CONCERT REVIEW J.S.Bach’s “St. John” Passion. New Trinity Baroque. Saturday at St. Bartholomew’s Episcopal Church. www.newtrinitybaroque.org.

For its 10th anniversary, Atlanta’s New Trinity Baroque ensemble presented Bach’s monumental and challenging “St. John” Passion.

The texts were drawn directly from the gospel of John and from a contemporary type of poetry, rendering the story of Jesus’ death. The Evangelist, a tenor who speaks on pitch, tells much of the story. He alternates with arias, where singers expand on their feelings, and hymn-like choral passages. All of this is organized in a complex palindromic and harmonic structure that probably isn’t evident without some degree of preparation. (For example, as Jesus is crucified, the key signatures become masses of crosses).
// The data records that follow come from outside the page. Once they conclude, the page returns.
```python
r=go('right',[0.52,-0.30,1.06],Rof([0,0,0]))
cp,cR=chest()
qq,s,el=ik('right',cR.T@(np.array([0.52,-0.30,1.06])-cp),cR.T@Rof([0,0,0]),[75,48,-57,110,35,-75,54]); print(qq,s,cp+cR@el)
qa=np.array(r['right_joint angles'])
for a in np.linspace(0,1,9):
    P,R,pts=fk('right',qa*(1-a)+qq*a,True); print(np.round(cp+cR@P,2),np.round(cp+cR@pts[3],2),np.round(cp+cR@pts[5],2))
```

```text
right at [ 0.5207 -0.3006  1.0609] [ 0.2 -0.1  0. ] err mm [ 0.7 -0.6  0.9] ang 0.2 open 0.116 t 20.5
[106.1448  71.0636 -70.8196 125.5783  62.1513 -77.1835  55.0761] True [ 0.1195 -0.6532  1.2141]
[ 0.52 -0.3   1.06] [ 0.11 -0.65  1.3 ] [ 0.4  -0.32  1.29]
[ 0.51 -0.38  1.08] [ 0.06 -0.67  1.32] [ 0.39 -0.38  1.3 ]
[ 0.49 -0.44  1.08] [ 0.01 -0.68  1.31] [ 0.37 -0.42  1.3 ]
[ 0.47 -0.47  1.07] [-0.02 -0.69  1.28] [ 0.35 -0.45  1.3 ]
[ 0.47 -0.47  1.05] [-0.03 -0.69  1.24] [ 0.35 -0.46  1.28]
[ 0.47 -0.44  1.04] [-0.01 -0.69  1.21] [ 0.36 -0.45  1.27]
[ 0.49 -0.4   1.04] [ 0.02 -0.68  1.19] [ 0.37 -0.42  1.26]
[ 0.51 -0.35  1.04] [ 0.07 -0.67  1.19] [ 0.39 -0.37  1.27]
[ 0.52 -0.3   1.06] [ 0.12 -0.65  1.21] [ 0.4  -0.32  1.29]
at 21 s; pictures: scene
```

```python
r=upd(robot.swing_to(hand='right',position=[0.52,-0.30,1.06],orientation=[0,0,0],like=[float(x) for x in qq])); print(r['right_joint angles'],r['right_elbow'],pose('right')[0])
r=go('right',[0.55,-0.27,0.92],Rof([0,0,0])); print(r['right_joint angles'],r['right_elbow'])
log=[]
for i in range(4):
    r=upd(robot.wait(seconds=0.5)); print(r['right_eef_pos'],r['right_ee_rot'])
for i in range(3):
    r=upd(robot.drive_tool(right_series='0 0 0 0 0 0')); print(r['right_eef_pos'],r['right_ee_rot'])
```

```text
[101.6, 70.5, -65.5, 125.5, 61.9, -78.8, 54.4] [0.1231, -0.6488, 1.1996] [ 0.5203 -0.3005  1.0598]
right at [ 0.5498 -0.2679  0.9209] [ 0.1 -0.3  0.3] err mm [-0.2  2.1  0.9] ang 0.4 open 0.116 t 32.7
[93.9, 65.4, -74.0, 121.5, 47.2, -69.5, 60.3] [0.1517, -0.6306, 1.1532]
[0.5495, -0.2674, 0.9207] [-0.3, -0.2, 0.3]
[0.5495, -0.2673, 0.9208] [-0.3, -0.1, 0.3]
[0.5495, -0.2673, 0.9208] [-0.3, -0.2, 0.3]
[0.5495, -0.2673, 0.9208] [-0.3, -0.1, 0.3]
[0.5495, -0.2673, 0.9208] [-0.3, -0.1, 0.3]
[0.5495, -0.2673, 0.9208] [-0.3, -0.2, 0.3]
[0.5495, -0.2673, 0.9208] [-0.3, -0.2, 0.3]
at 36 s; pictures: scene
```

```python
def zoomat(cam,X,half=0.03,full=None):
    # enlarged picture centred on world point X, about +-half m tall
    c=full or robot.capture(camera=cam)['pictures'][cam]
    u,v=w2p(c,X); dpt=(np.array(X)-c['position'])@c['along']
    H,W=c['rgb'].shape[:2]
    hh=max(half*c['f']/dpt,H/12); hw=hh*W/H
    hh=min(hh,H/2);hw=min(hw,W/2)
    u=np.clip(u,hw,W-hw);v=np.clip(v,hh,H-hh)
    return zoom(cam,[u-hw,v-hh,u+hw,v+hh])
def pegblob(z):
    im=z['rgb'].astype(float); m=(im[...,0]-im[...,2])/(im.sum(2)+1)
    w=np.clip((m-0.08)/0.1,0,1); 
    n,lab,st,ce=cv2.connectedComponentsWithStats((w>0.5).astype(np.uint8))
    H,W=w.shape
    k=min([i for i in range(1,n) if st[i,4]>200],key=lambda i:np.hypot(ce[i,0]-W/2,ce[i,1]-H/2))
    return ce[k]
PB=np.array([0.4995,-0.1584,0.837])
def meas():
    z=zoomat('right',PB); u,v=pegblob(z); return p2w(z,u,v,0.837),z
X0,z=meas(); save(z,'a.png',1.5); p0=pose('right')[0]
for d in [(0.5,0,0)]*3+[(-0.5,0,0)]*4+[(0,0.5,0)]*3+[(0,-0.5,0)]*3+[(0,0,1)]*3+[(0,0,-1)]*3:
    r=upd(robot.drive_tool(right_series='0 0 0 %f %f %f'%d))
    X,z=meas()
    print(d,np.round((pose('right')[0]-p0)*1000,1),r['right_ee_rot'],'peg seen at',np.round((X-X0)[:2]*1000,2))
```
Even for those so foolish as to arrive unprepared, there was still much to enjoy on Saturday. New Trinity is likely the only local arts group to have migrated here from London — via its founder, Predrag Gosta — and for this performance the regulars were augmented by players and singers from all over the world, as well as the organ and chorus of St. Bartholomew’s Church.

Leif Aruhn-Solen, the Evangelist, was less dramatic than you’d expect, but he brought so much tone and color to a semi-sung role that all was forgiven. Baritone Paul Max Tipton’s portrayed Jesus with dignity, beauty, and compassion. The other vocalists were fine without exception. The orchestra had a tepid start, as Gosta’s sluggish tempi mercilessly exposed their slips, tonal issues, and lost detail. Things picked up, though, and in the second part the instrumental solos became part of a moving tour du force.

With his period-instrument band, Gosta made a strong case for the as-Bach-heard-it authenticity of this performance, with the nine soloists singing the “choruses,” joined on the “chorales” by the larger church organ and choir. He’s likely right, to the extent that this matters, though Bach probably would have had only men and boys in his choir. But the truth is that, based on contemporary accounts of appallingly low performance standards, this probably sounded better than Bach himself ever heard.